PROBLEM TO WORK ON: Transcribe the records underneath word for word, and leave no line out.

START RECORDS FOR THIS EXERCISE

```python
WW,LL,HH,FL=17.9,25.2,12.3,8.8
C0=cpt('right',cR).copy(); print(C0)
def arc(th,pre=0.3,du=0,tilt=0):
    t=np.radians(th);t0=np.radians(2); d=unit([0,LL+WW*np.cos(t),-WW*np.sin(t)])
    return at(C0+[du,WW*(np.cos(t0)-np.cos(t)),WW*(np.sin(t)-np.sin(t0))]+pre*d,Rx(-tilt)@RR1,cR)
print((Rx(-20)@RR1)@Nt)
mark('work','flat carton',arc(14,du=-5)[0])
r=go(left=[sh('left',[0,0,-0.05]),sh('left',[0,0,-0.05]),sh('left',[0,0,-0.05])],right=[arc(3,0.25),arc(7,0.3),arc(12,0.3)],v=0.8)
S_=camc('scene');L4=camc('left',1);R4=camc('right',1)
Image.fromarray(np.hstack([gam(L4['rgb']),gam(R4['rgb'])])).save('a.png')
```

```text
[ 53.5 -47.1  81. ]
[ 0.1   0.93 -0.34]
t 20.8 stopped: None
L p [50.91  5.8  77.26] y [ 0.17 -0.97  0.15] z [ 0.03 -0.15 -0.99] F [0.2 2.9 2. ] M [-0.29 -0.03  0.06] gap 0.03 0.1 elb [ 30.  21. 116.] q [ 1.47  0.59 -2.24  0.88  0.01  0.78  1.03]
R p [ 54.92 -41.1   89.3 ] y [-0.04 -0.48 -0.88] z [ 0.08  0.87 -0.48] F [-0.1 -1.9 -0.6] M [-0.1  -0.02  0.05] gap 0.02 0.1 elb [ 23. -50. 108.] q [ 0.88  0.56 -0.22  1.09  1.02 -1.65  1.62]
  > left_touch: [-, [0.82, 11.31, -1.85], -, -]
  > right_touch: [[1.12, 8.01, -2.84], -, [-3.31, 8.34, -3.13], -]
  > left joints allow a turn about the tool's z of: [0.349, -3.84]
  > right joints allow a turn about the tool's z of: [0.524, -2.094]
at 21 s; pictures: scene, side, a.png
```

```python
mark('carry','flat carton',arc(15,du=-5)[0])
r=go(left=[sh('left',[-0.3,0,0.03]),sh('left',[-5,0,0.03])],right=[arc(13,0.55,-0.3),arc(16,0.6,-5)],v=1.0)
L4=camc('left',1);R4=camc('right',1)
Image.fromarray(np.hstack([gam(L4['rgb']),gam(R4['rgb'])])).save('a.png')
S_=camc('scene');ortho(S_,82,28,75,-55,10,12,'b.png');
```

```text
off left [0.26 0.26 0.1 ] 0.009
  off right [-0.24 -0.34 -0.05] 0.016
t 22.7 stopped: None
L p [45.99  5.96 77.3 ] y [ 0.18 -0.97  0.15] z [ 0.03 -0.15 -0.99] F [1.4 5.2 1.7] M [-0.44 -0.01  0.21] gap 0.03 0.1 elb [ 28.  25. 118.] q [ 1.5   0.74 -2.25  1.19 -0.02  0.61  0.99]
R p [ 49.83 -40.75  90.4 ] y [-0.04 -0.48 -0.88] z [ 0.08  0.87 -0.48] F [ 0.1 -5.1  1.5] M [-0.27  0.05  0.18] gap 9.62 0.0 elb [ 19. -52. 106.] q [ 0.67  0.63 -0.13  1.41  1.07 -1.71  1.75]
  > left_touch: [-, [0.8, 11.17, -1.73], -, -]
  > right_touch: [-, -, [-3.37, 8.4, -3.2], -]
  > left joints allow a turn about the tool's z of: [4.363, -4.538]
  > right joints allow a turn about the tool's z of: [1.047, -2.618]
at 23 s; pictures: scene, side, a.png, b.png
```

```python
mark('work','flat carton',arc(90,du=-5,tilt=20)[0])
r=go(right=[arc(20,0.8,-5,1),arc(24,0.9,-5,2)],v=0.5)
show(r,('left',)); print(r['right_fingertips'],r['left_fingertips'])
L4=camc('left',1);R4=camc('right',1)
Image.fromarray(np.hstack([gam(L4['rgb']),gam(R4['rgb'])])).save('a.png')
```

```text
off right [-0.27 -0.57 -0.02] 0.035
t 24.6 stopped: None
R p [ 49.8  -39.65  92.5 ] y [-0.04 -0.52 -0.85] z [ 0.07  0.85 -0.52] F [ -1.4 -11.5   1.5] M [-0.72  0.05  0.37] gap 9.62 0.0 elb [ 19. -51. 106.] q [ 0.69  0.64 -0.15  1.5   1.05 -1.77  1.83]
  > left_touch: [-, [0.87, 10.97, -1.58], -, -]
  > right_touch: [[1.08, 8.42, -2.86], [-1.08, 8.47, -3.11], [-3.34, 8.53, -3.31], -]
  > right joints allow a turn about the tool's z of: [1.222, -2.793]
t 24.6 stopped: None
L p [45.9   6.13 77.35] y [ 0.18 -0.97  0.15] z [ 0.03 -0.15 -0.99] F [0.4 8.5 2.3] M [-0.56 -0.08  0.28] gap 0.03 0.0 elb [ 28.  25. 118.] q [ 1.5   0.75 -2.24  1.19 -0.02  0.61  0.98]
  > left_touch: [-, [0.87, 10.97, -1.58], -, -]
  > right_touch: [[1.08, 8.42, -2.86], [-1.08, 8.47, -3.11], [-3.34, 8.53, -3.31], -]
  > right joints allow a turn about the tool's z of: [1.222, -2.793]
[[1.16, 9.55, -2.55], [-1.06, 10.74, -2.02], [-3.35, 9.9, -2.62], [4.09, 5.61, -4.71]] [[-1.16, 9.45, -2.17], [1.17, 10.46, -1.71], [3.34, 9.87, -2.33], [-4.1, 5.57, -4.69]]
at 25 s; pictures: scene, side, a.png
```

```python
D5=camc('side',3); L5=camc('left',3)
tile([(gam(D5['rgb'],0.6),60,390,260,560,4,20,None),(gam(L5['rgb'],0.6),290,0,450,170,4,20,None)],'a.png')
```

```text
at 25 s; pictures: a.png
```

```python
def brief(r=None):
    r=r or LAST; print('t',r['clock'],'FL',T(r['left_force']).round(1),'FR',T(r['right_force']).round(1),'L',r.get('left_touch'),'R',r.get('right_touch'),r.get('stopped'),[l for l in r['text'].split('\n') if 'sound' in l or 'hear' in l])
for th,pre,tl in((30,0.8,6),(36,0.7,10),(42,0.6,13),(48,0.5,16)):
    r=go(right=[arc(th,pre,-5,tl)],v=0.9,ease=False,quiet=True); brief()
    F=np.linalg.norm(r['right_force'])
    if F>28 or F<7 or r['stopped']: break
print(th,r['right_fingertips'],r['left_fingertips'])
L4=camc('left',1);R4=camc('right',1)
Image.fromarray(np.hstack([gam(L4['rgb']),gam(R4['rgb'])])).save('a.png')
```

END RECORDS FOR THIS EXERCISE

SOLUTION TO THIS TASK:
```python
WW,LL,HH,FL=17.9,25.2,12.3,8.8
C0=cpt('right',cR).copy(); print(C0)
def arc(th,pre=0.3,du=0,tilt=0):
    t=np.radians(th);t0=np.radians(2); d=unit([0,LL+WW*np.cos(t),-WW*np.sin(t)])
    return at(C0+[du,WW*(np.cos(t0)-np.cos(t)),WW*(np.sin(t)-np.sin(t0))]+pre*d,Rx(-tilt)@RR1,cR)
print((Rx(-20)@RR1)@Nt)
mark('work','flat carton',arc(14,du=-5)[0])
r=go(left=[sh('left',[0,0,-0.05]),sh('left',[0,0,-0.05]),sh('left',[0,0,-0.05])],right=[arc(3,0.25),arc(7,0.3),arc(12,0.3)],v=0.8)
S_=camc('scene');L4=camc('left',1);R4=camc('right',1)
Image.fromarray(np.hstack([gam(L4['rgb']),gam(R4['rgb'])])).save('a.png')
```

```text
[ 53.5 -47.1  81. ]
[ 0.1   0.93 -0.34]
t 20.8 stopped: None
L p [50.91  5.8  77.26] y [ 0.17 -0.97  0.15] z [ 0.03 -0.15 -0.99] F [0.2 2.9 2. ] M [-0.29 -0.03  0.06] gap 0.03 0.1 elb [ 30.  21. 116.] q [ 1.47  0.59 -2.24  0.88  0.01  0.78  1.03]
R p [ 54.92 -41.1   89.3 ] y [-0.04 -0.48 -0.88] z [ 0.08  0.87 -0.48] F [-0.1 -1.9 -0.6] M [-0.1  -0.02  0.05] gap 0.02 0.1 elb [ 23. -50. 108.] q [ 0.88  0.56 -0.22  1.09  1.02 -1.65  1.62]
  > left_touch: [-, [0.82, 11.31, -1.85], -, -]
  > right_touch: [[1.12, 8.01, -2.84], -, [-3.31, 8.34, -3.13], -]
  > left joints allow a turn about the tool's z of: [0.349, -3.84]
  > right joints allow a turn about the tool's z of: [0.524, -2.094]
at 21 s; pictures: scene, side, a.png
```

```python
mark('carry','flat carton',arc(15,du=-5)[0])
r=go(left=[sh('left',[-0.3,0,0.03]),sh('left',[-5,0,0.03])],right=[arc(13,0.55,-0.3),arc(16,0.6,-5)],v=1.0)
L4=camc('left',1);R4=camc('right',1)
Image.fromarray(np.hstack([gam(L4['rgb']),gam(R4['rgb'])])).save('a.png')
S_=camc('scene');ortho(S_,82,28,75,-55,10,12,'b.png');
```

```text
off left [0.26 0.26 0.1 ] 0.009
  off right [-0.24 -0.34 -0.05] 0.016
t 22.7 stopped: None
L p [45.99  5.96 77.3 ] y [ 0.18 -0.97  0.15] z [ 0.03 -0.15 -0.99] F [1.4 5.2 1.7] M [-0.44 -0.01  0.21] gap 0.03 0.1 elb [ 28.  25. 118.] q [ 1.5   0.74 -2.25  1.19 -0.02  0.61  0.99]
R p [ 49.83 -40.75  90.4 ] y [-0.04 -0.48 -0.88] z [ 0.08  0.87 -0.48] F [ 0.1 -5.1  1.5] M [-0.27  0.05  0.18] gap 9.62 0.0 elb [ 19. -52. 106.] q [ 0.67  0.63 -0.13  1.41  1.07 -1.71  1.75]
  > left_touch: [-, [0.8, 11.17, -1.73], -, -]
  > right_touch: [-, -, [-3.37, 8.4, -3.2], -]
  > left joints allow a turn about the tool's z of: [4.363, -4.538]
  > right joints allow a turn about the tool's z of: [1.047, -2.618]
at 23 s; pictures: scene, side, a.png, b.png
```

```python
mark('work','flat carton',arc(90,du=-5,tilt=20)[0])
r=go(right=[arc(20,0.8,-5,1),arc(24,0.9,-5,2)],v=0.5)
show(r,('left',)); print(r['right_fingertips'],r['left_fingertips'])
L4=camc('left',1);R4=camc('right',1)
Image.fromarray(np.hstack([gam(L4['rgb']),gam(R4['rgb'])])).save('a.png')
```

```text
off right [-0.27 -0.57 -0.02] 0.035
t 24.6 stopped: None
R p [ 49.8  -39.65  92.5 ] y [-0.04 -0.52 -0.85] z [ 0.07  0.85 -0.52] F [ -1.4 -11.5   1.5] M [-0.72  0.05  0.37] gap 9.62 0.0 elb [ 19. -51. 106.] q [ 0.69  0.64 -0.15  1.5   1.05 -1.77  1.83]
  > left_touch: [-, [0.87, 10.97, -1.58], -, -]
  > right_touch: [[1.08, 8.42, -2.86], [-1.08, 8.47, -3.11], [-3.34, 8.53, -3.31], -]
  > right joints allow a turn about the tool's z of: [1.222, -2.793]
t 24.6 stopped: None
L p [45.9   6.13 77.35] y [ 0.18 -0.97  0.15] z [ 0.03 -0.15 -0.99] F [0.4 8.5 2.3] M [-0.56 -0.08  0.28] gap 0.03 0.0 elb [ 28.  25. 118.] q [ 1.5   0.75 -2.24  1.19 -0.02  0.61  0.98]
  > left_touch: [-, [0.87, 10.97, -1.58], -, -]
  > right_touch: [[1.08, 8.42, -2.86], [-1.08, 8.47, -3.11], [-3.34, 8.53, -3.31], -]
  > right joints allow a turn about the tool's z of: [1.222, -2.793]
[[1.16, 9.55, -2.55], [-1.06, 10.74, -2.02], [-3.35, 9.9, -2.62], [4.09, 5.61, -4.71]] [[-1.16, 9.45, -2.17], [1.17, 10.46, -1.71], [3.34, 9.87, -2.33], [-4.1, 5.57, -4.69]]
at 25 s; pictures: scene, side, a.png
```

```python
D5=camc('side',3); L5=camc('left',3)
tile([(gam(D5['rgb'],0.6),60,390,260,560,4,20,None),(gam(L5['rgb'],0.6),290,0,450,170,4,20,None)],'a.png')
```

```text
at 25 s; pictures: a.png
```

```python
def brief(r=None):
    r=r or LAST; print('t',r['clock'],'FL',T(r['left_force']).round(1),'FR',T(r['right_force']).round(1),'L',r.get('left_touch'),'R',r.get('right_touch'),r.get('stopped'),[l for l in r['text'].split('\n') if 'sound' in l or 'hear' in l])
for th,pre,tl in((30,0.8,6),(36,0.7,10),(42,0.6,13),(48,0.5,16)):
    r=go(right=[arc(th,pre,-5,tl)],v=0.9,ease=False,quiet=True); brief()
    F=np.linalg.norm(r['right_force'])
    if F>28 or F<7 or r['stopped']: break
print(th,r['right_fingertips'],r['left_fingertips'])
L4=camc('left',1);R4=camc('right',1)
Image.fromarray(np.hstack([gam(L4['rgb']),gam(R4['rgb'])])).save('a.png')
```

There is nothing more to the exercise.